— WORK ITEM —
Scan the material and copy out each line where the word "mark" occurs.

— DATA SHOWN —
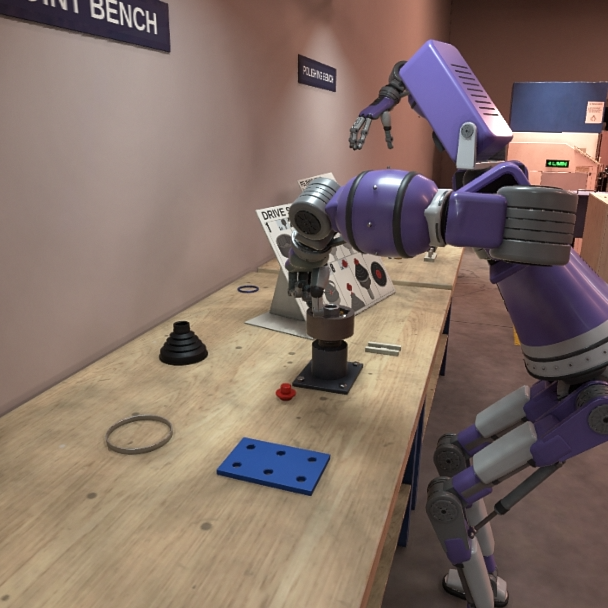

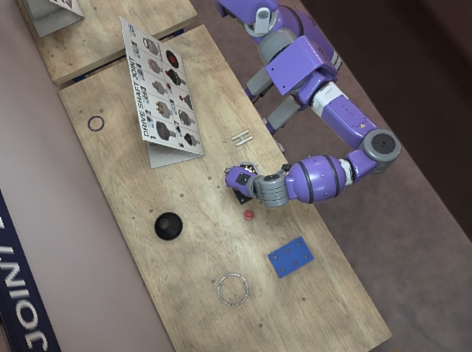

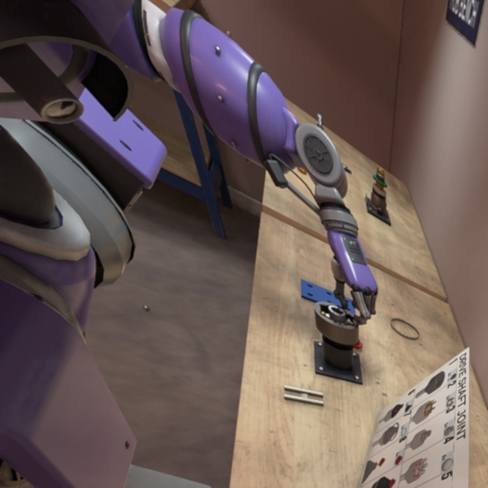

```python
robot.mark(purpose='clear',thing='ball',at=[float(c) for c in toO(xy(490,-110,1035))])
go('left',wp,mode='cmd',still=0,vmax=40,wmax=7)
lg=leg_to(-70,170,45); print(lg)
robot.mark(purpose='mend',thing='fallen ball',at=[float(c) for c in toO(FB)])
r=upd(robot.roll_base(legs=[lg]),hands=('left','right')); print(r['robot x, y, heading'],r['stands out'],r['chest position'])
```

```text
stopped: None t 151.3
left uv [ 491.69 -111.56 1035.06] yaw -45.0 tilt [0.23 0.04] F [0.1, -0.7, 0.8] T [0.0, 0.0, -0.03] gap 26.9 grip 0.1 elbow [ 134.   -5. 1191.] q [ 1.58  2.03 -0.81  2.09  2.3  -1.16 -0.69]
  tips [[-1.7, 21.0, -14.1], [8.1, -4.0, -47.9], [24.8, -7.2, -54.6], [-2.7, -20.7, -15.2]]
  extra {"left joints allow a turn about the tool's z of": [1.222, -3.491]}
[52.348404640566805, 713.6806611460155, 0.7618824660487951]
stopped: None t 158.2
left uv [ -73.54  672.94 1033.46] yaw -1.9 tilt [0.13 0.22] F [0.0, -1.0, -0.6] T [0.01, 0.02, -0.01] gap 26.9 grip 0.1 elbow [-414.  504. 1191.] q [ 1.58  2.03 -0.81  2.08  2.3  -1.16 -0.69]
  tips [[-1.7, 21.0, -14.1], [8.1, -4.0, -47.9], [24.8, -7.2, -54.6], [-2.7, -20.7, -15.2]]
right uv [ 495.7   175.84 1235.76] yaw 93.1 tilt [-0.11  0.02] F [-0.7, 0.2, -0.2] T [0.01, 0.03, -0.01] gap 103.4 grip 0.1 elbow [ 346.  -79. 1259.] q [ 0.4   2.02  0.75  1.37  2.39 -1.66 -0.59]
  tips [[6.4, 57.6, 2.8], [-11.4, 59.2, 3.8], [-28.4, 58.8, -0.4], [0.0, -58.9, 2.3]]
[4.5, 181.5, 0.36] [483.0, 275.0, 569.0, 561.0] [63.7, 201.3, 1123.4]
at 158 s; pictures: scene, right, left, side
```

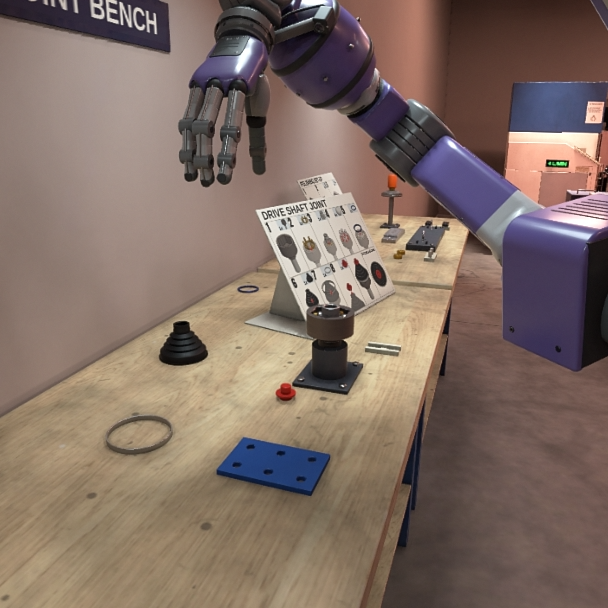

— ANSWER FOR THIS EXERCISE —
robot.mark(purpose='clear',thing='ball',at=[float(c) for c in toO(xy(490,-110,1035))])
robot.mark(purpose='mend',thing='fallen ball',at=[float(c) for c in toO(FB)])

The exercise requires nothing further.